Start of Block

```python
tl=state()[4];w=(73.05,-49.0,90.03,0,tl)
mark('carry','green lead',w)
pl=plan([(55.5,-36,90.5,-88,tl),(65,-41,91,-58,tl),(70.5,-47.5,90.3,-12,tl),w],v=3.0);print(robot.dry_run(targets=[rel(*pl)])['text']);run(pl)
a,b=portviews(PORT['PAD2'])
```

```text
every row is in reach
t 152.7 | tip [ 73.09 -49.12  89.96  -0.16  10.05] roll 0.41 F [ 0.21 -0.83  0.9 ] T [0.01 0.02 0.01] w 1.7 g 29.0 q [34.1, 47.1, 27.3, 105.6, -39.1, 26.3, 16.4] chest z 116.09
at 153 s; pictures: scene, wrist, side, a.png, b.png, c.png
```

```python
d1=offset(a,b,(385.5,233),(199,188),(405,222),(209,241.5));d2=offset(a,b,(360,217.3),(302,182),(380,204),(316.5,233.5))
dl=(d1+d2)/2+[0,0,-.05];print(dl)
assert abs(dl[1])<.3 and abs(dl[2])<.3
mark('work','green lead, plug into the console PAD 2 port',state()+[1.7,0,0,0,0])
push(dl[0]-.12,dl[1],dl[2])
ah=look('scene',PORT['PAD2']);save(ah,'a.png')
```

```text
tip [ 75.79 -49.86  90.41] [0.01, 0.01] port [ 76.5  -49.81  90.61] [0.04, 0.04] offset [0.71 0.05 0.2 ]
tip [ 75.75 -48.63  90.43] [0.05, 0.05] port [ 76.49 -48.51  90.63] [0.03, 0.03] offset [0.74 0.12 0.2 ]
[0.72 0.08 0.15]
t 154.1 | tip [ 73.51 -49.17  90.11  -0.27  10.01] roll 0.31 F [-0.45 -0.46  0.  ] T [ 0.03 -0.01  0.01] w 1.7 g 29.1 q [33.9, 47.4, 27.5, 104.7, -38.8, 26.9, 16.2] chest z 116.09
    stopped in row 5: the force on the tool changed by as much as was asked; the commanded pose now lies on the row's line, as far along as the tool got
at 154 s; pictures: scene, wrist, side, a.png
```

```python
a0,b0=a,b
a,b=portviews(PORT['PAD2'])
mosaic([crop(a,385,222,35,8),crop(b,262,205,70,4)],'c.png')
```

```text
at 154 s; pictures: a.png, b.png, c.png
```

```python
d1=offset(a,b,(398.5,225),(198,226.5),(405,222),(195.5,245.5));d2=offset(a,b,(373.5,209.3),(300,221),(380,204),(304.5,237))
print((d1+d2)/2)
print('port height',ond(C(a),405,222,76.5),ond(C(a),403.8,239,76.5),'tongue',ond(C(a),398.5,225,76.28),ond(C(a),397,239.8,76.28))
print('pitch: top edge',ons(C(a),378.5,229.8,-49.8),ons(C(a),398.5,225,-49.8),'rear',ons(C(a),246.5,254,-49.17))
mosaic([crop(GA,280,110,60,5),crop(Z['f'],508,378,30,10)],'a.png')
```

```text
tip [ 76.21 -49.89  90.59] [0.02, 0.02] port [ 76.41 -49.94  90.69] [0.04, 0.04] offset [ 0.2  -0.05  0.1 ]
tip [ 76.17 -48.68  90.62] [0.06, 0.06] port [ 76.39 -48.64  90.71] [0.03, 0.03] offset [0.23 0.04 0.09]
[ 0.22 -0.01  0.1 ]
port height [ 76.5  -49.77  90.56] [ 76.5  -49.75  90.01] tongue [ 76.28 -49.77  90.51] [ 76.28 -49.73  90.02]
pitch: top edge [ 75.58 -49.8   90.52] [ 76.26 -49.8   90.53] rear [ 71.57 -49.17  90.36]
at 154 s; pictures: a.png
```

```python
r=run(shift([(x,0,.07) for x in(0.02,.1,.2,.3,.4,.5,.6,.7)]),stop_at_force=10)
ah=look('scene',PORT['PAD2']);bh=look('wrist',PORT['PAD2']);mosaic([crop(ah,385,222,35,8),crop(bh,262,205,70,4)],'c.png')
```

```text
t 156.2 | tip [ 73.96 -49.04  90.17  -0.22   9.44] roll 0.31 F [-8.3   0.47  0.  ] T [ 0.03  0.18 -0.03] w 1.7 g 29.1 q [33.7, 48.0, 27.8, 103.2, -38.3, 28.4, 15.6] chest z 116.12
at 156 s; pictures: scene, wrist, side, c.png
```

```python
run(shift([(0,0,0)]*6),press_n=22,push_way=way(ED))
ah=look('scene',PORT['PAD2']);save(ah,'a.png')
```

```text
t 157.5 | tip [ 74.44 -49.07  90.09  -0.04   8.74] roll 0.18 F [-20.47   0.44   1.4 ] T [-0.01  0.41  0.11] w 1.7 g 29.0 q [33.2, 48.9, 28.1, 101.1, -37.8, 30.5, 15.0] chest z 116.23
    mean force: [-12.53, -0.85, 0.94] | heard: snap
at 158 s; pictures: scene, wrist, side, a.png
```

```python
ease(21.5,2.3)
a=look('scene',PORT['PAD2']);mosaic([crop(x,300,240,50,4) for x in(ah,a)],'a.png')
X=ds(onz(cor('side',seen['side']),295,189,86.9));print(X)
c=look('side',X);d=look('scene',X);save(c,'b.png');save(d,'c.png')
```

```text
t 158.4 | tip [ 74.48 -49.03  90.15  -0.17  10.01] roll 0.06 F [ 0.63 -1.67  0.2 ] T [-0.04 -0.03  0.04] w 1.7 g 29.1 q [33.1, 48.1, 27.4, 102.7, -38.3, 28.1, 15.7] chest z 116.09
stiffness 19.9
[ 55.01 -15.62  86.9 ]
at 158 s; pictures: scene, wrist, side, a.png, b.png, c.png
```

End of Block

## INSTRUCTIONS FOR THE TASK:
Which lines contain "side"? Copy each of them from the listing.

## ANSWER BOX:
at 153 s; pictures: scene, wrist, side, a.png, b.png, c.png
at 154 s; pictures: scene, wrist, side, a.png
at 156 s; pictures: scene, wrist, side, c.png
at 158 s; pictures: scene, wrist, side, a.png
X=ds(onz(cor('side',seen['side']),295,189,86.9));print(X)
c=look('side',X);d=look('scene',X);save(c,'b.png');save(d,'c.png')
at 158 s; pictures: scene, wrist, side, a.png, b.png, c.png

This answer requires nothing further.